The bipartisan deal originally struck to prevent a government shutdown included a two-year extension allowing telehealth benefits at low- or no-cost before the deductible in an HSA-qualified plan. However, that deal ultimately did not pass, and what Congress settled on did not include an extension of telehealth relief for HSAs.
Applies To:
- Employers of all sizes with an HSA-qualified HDHP coupled with a telehealth benefit.
Go Deeper:
As a reminder, high deductible health plans (HDHPs) qualified to couple with a health savings account (HSA) can only allow payment for preventive care expenses before the federal minimum deductible is met. Otherwise, to be an HSA-qualified HDHP (or QHDHP), all non-preventive care must be subject to the deductible until the individual or family meets the federal minimum deductible. For telehealth, this means charging a fair market value (FMV) the remote care provider is willing to accept as payment in full for the care provided.
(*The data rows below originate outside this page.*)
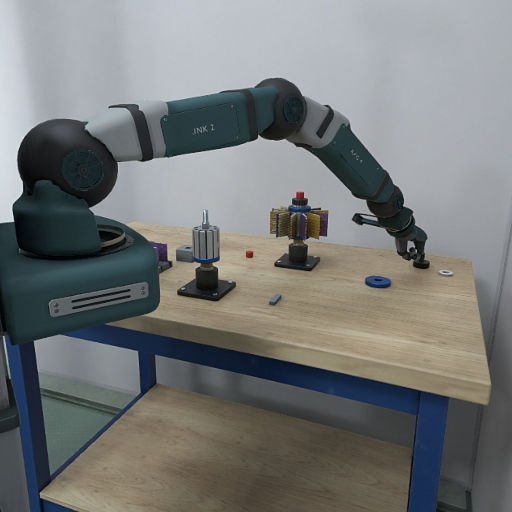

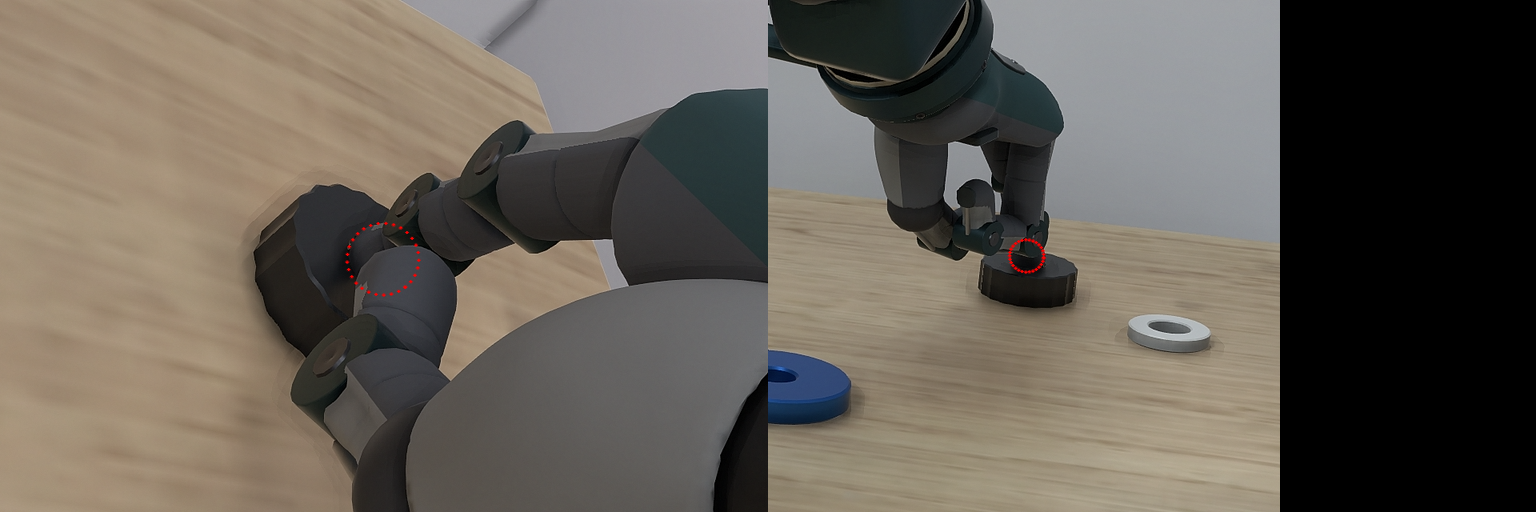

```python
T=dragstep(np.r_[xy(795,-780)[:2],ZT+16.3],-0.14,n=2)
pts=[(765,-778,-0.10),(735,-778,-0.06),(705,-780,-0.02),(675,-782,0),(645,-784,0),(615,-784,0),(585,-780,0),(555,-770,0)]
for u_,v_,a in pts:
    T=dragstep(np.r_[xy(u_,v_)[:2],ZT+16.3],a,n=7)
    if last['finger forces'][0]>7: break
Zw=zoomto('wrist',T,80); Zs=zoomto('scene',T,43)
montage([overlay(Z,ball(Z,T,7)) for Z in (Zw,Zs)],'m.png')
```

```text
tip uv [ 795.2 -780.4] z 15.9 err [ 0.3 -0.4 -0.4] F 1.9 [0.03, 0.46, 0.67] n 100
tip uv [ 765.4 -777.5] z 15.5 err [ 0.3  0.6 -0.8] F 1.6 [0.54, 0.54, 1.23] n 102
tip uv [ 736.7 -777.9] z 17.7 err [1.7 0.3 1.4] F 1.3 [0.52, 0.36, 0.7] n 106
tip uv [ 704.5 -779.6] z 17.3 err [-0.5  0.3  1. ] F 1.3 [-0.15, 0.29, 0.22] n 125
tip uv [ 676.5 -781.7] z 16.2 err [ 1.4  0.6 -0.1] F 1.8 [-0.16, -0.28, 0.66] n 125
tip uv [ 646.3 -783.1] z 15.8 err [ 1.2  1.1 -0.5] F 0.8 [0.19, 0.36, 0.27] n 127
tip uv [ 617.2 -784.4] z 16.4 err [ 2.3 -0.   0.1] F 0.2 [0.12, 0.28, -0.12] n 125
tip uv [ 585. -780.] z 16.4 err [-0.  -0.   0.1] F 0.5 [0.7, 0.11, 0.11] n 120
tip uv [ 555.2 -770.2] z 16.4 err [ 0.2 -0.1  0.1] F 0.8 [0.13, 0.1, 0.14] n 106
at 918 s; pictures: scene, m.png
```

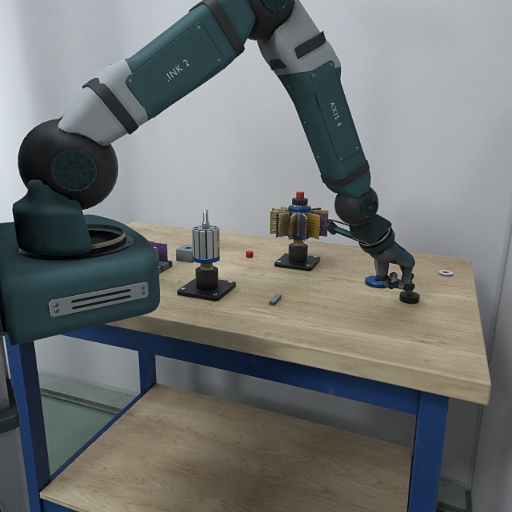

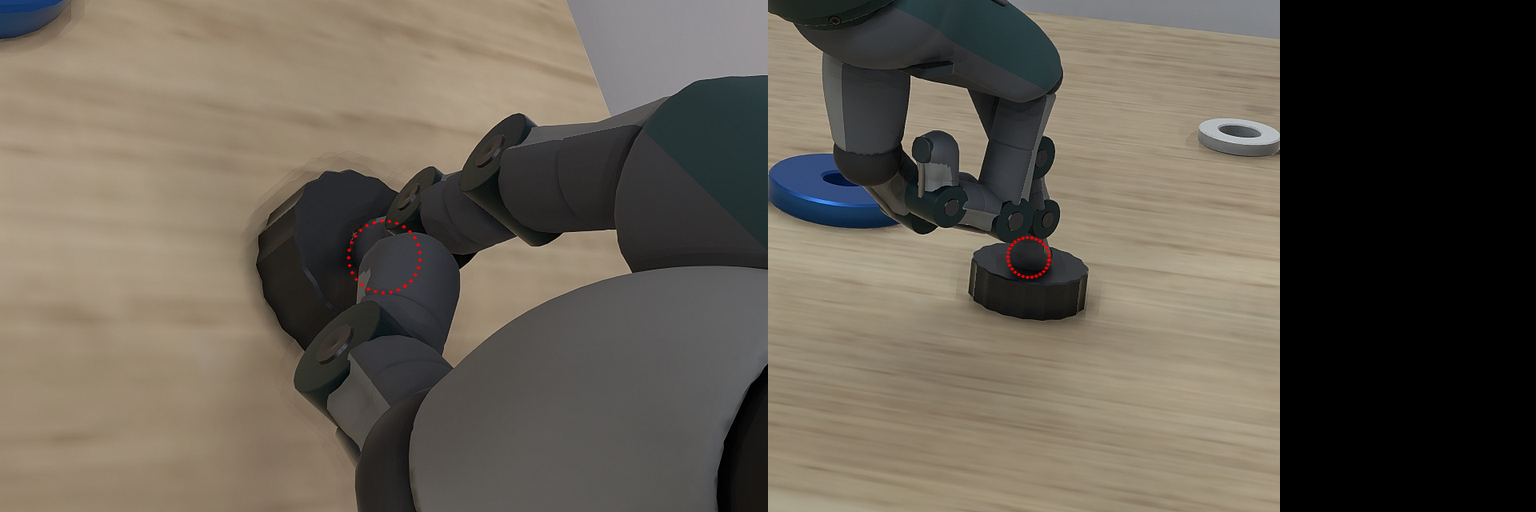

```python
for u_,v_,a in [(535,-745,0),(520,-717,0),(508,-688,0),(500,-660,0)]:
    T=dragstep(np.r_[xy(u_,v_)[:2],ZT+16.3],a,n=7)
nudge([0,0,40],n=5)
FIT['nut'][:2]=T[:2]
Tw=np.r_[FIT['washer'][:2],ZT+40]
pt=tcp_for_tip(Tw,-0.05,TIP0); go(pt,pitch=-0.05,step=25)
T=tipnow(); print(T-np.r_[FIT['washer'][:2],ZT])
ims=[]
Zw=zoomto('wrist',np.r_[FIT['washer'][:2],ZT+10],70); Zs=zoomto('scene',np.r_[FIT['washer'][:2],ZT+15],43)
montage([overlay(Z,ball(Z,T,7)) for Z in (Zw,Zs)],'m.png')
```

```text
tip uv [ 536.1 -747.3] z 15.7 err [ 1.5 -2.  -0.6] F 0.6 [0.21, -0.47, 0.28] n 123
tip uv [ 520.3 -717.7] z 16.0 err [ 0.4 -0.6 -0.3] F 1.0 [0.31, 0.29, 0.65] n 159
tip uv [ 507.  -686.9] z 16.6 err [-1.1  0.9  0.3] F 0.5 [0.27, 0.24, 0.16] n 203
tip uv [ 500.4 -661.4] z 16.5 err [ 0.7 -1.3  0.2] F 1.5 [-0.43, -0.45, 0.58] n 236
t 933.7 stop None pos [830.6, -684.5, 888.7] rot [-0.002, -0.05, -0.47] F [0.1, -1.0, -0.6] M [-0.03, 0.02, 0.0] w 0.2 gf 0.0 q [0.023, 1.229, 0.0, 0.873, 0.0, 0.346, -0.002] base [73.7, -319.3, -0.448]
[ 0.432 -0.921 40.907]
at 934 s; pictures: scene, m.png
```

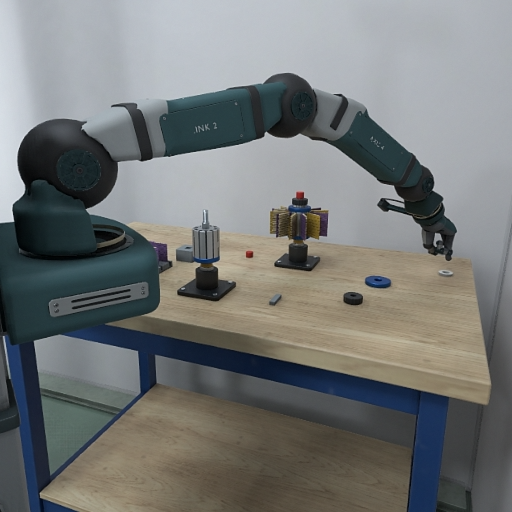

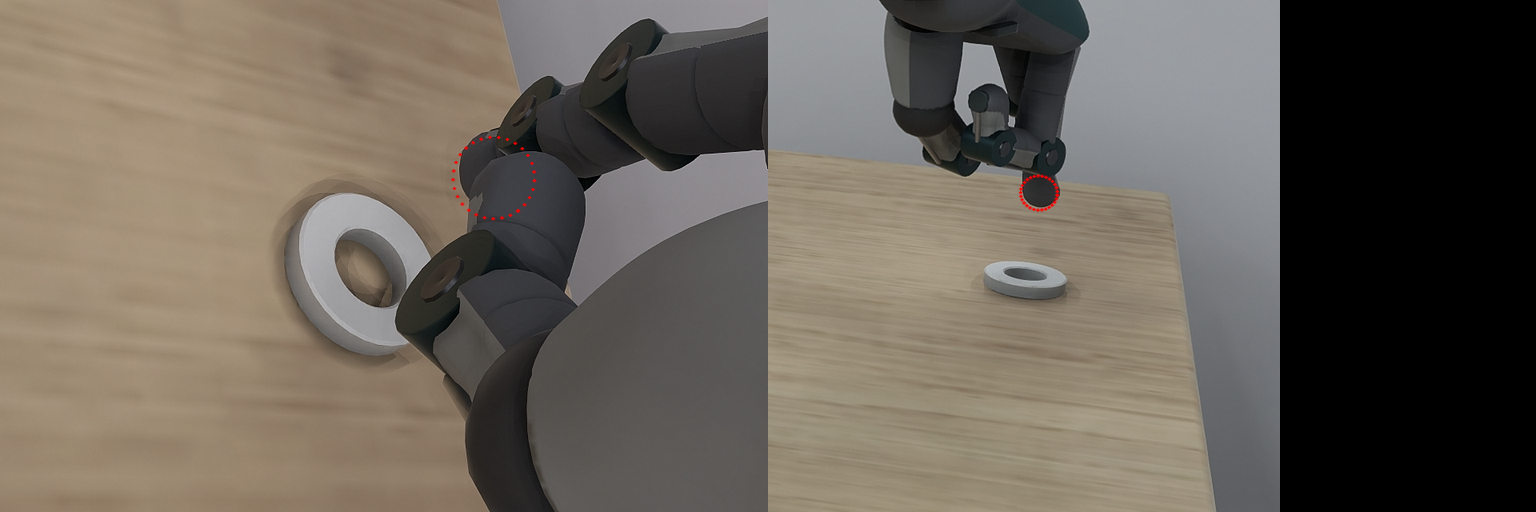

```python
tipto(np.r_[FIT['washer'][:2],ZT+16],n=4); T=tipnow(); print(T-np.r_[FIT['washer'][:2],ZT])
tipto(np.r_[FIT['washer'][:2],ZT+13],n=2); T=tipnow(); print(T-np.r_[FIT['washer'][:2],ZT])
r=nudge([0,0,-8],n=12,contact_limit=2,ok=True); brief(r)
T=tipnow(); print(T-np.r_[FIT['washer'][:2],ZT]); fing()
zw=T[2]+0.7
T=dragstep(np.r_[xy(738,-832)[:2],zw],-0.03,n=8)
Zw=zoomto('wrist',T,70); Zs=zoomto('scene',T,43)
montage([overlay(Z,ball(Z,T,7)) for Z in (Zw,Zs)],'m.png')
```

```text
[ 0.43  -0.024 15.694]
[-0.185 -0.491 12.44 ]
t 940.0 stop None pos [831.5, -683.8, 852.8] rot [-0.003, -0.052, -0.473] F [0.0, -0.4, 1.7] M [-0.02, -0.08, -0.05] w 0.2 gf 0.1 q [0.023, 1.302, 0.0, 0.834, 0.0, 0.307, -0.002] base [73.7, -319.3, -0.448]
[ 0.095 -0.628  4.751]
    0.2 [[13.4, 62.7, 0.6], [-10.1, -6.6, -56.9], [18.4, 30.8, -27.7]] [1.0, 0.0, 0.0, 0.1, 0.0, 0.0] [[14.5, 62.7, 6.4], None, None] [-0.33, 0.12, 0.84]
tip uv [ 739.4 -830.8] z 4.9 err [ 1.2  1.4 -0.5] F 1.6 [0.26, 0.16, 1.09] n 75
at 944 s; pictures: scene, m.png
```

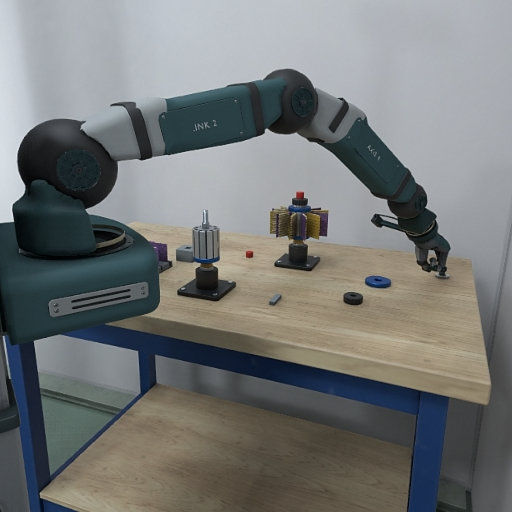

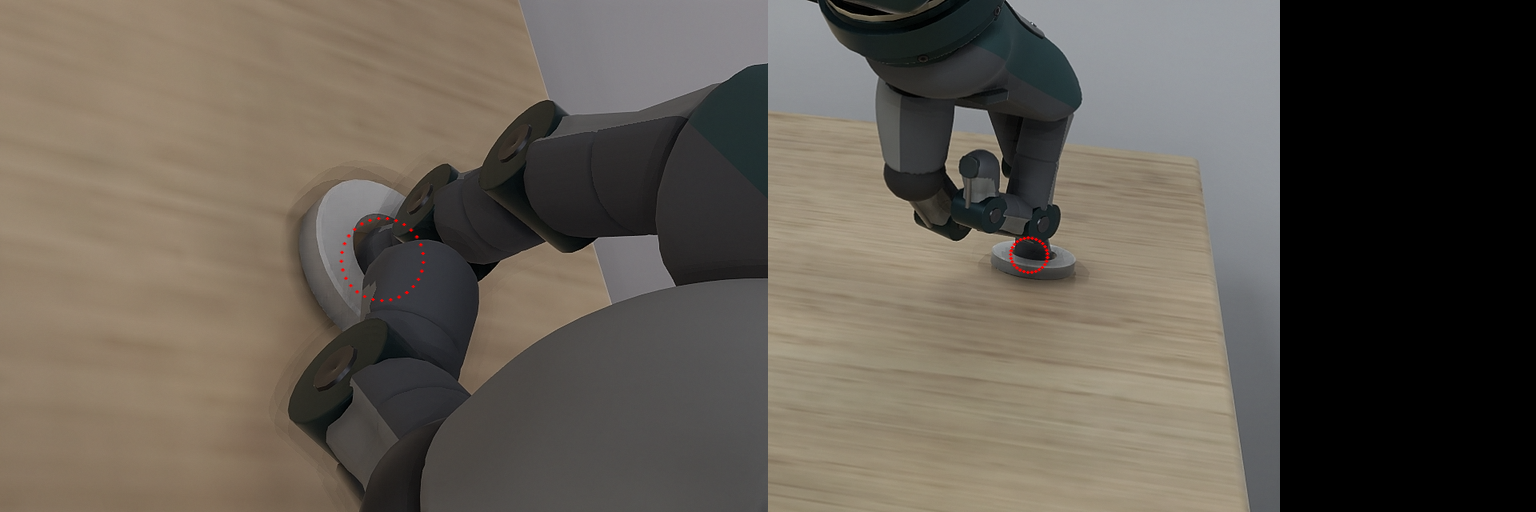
Since COVID, relief allowed QHDHPs to charge low- or no-cost sharing for telehealth without applying the deductible. However, unless Congress grants yet another extension, it looks like that relief is coming to a close.
Practical Impact to Employers:
Plan years beginning on or after January 1, 2025, need to plan on charging a FMV for non-preventive telehealth visits until the individual has met the federal minimum deductible required of QHDHPs.
If Congress eventually passes another extension, the employer should be ready to flip a switch allowing low- or no-cost sharing telehealth visits, possibly back to January 1, 2025.